The officer, of course, thought the guy had lost his mind. But the provocation was brilliant. If the law wasn't going after the big players, at least the media could put them in the spotlight.

The loneliness of visionary rebels

Without support from the major players, they decided to create their own bar. Hence the name: Tony's Chocolonely. Tony, the mad journalist; Chocolonely, because it was a solitary journey against an entire industry.

Even the bar itself was unconventional: divided into unequal pieces. Not a flaw — a statement. To show that some take enormous slices of the pie, while others — the cocoa farmers — are left with only the crumbs.

From outcry to business

In 2005, the first bar was launched. Colorful, eye-catching, delicious. And with a clear manifesto: chocolate without slavery.

The mission became the differentiator.

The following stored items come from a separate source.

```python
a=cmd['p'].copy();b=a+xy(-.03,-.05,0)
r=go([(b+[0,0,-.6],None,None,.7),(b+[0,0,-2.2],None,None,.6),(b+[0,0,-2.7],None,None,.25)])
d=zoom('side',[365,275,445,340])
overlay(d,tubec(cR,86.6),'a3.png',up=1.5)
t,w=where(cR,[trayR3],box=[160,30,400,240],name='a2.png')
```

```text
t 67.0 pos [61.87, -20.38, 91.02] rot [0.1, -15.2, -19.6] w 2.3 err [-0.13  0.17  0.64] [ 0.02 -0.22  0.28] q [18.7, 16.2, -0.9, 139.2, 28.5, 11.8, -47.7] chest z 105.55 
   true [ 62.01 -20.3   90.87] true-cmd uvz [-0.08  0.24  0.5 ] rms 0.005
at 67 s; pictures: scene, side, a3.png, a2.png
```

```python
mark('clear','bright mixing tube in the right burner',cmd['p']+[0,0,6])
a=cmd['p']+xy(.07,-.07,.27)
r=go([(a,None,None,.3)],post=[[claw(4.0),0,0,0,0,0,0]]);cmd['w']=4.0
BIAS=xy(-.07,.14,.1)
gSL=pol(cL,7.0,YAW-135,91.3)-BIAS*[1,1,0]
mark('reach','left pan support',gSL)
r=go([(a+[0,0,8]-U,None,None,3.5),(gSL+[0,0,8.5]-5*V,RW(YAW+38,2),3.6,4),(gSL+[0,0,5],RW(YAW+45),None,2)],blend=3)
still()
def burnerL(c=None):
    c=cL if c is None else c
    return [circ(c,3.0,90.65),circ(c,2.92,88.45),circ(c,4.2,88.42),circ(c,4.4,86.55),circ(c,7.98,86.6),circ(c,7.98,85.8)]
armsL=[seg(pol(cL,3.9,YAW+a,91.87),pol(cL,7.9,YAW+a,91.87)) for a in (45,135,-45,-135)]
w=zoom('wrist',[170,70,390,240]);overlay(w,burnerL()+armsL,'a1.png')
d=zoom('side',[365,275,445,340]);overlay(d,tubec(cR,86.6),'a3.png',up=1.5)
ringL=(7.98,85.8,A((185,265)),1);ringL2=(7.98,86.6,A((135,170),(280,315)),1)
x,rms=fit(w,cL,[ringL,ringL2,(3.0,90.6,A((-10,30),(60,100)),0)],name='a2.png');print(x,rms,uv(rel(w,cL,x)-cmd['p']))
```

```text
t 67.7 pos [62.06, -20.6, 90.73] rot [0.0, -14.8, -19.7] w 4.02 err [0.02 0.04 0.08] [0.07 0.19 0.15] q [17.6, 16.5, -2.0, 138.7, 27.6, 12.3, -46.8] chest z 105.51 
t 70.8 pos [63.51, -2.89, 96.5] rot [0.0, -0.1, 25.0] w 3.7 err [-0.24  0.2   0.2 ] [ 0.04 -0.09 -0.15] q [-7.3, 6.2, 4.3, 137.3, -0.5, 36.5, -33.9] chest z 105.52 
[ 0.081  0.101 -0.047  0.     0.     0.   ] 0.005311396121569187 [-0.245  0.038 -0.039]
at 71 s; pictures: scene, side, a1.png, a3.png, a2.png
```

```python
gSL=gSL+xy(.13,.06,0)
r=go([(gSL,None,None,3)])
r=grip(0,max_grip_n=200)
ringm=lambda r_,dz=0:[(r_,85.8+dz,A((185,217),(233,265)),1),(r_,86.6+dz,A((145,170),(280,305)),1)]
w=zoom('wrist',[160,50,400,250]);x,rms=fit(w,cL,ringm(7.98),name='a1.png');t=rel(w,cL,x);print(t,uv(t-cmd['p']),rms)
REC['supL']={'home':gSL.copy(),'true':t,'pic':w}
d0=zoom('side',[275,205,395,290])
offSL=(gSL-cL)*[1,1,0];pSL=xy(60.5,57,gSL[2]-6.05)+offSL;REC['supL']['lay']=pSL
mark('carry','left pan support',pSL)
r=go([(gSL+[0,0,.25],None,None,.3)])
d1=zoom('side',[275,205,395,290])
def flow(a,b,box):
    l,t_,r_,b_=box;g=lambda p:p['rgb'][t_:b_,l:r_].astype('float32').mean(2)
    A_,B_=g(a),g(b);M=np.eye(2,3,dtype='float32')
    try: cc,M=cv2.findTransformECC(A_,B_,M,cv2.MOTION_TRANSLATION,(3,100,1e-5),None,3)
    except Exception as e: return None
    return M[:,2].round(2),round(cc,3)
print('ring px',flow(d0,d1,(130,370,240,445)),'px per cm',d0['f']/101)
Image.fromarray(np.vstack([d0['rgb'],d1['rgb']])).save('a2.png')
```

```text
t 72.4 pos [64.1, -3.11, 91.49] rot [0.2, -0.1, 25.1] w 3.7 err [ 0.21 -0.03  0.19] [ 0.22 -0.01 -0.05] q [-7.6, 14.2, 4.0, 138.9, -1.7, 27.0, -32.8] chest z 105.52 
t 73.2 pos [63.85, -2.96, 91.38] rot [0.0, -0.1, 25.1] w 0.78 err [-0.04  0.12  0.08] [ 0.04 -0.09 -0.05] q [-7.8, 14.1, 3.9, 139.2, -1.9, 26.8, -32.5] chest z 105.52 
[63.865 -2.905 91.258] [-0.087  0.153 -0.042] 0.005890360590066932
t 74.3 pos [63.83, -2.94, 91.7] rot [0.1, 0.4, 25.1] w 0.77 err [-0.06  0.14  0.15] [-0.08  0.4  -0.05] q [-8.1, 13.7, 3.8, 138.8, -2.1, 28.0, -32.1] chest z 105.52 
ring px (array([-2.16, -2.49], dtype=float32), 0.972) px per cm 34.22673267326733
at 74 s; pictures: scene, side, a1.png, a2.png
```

Consumers took a bite and tasted cocoa — but also purpose.

The boom

  • In the Netherlands, Tony's quickly became the market leader.
  • In 2015, it landed in the US and is already on the shelves of Whole Foods, Target, and Walmart.
  • Today, the brand has a global presence, growing above the industry average.
  • In 2023 alone, sales rose 23%, reaching US$ 162 million in revenue.
  • The best-selling flavor? Caramel sea salt — now a cult icon.

And it's not just chocolate bars: they created an arm called Tony's Open Chain, which allows other brands to purchase traceable, fairly sourced cocoa. Guess who already joined? Ben & Jerry's, the purpose-driven ice cream giant.

In other words: the protest became a product, which became a brand, which became a movement, which now influences even major competitors.



  • Big problem = enormous opportunityTony's looked at the industry's biggest taboo and turned it into a differentiator. What is the pain point everyone in your sector sweeps under the rug? That might be where your gold mine is hiding.
  • Purpose isn't a pretty speech — it's a market strategyIt's not about having a catchy tagline on your website. It's about giving customers a genuine reason to pay more, come back, and refer others. If your brand doesn't have a "why" that makes eyes light up, you're losing ground.
  • Design is also a messageA lopsided bar speaks louder than a thousand campaigns. The shape, the packaging, the experience — all of it can carry your brand's manifesto. What about your product could already be telling your story, even in silence?